The traditional parade was cancelled last year, due to Covid-19 scares of widespread infections. In February 2021, Macron had announced a withdrawal of French forces from Sahel region, putting pressure of western counterparts to take responsibility of the jihadist movement in the region.

At a virtual summit held at the time, the leaders of Burkina Faso, Chad, Mali, Mauritania and Niger, known as the G5 countries, warned him against the dangers of a rapid pullout.

At the ceremony in Paris, a group of 80 or some French and European special forces drawn from the multinational Takuba force in the Sahel region led the procession, a choice intended to send a diplomatic message to Western counterparts that indeed, Macron has kept his promise and withdrawn troops.

Paris wants Takuba – which numbers only 600 troops currently, half of them French – to take over more responsibilities from the 5,100 soldiers in France’s Barkhane operation, who have been battling Islamist groups in Western Africa alongside local soldiers for eight years.

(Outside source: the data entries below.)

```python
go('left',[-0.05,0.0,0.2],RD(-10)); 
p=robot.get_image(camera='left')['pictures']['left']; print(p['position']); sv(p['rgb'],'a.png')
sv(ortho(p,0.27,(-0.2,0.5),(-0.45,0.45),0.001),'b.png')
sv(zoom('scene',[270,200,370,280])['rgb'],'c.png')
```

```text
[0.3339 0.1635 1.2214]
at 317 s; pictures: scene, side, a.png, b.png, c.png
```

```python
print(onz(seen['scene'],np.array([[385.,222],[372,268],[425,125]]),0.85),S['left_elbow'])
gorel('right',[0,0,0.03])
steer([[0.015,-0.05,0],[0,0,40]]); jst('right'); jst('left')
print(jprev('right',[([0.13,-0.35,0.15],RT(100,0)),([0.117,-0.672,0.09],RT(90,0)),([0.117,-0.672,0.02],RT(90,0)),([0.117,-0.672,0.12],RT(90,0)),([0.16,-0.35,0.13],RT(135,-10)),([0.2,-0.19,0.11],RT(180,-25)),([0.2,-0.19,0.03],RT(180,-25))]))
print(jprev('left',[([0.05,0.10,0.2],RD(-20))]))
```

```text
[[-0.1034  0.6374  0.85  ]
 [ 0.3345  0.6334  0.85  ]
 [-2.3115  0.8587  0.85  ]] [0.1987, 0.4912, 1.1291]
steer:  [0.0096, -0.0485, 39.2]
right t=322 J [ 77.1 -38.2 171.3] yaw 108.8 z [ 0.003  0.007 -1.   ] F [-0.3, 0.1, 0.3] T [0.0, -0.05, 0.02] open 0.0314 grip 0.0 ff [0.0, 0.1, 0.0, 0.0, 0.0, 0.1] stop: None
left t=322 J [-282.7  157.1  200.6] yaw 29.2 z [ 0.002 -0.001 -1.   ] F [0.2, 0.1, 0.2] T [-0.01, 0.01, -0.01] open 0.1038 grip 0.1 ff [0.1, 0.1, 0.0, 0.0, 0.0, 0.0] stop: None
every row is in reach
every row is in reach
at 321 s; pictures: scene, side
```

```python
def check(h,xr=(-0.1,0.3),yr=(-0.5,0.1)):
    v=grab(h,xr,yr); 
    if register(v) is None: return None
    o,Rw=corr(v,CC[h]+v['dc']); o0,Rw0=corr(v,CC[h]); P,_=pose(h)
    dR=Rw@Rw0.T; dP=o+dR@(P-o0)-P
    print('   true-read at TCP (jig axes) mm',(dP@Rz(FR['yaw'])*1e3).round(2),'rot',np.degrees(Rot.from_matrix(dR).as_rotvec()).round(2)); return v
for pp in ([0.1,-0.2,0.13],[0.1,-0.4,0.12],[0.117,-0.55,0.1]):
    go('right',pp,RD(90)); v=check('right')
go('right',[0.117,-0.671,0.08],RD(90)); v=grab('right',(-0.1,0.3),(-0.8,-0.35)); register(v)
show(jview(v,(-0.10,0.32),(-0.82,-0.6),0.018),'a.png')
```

Alongside the celebrations, the southern Riviera town of Nice also marked the fifth anniversary of a terror attack that saw a man kill 86 people after driving a truck into a crowd of people watching fireworks. The Bastille Parade Day has been an annual affair since 1880 without exception.

The day is presided over by the President of the French Republic who arrives via a convoy of the Republican Guard to the Arc de Triomphe. He is then greeted by the parade commander, who informs him that the parade is ready for his inspection. He then rides the Chief of Defense Staff’s vehicle to inspect the troops on the Champs-Elysées, escorted by troopers and officers of the Republican Guard’s cavalry regiment and its mounted band, waving on the crowds lining up on the boulevard. After he disembarks from the vehicle, he finishes the inspection through one done for the Republican Guard Infantry units, then walks to the stage on the Place de la Concorde to meet the dignitaries present.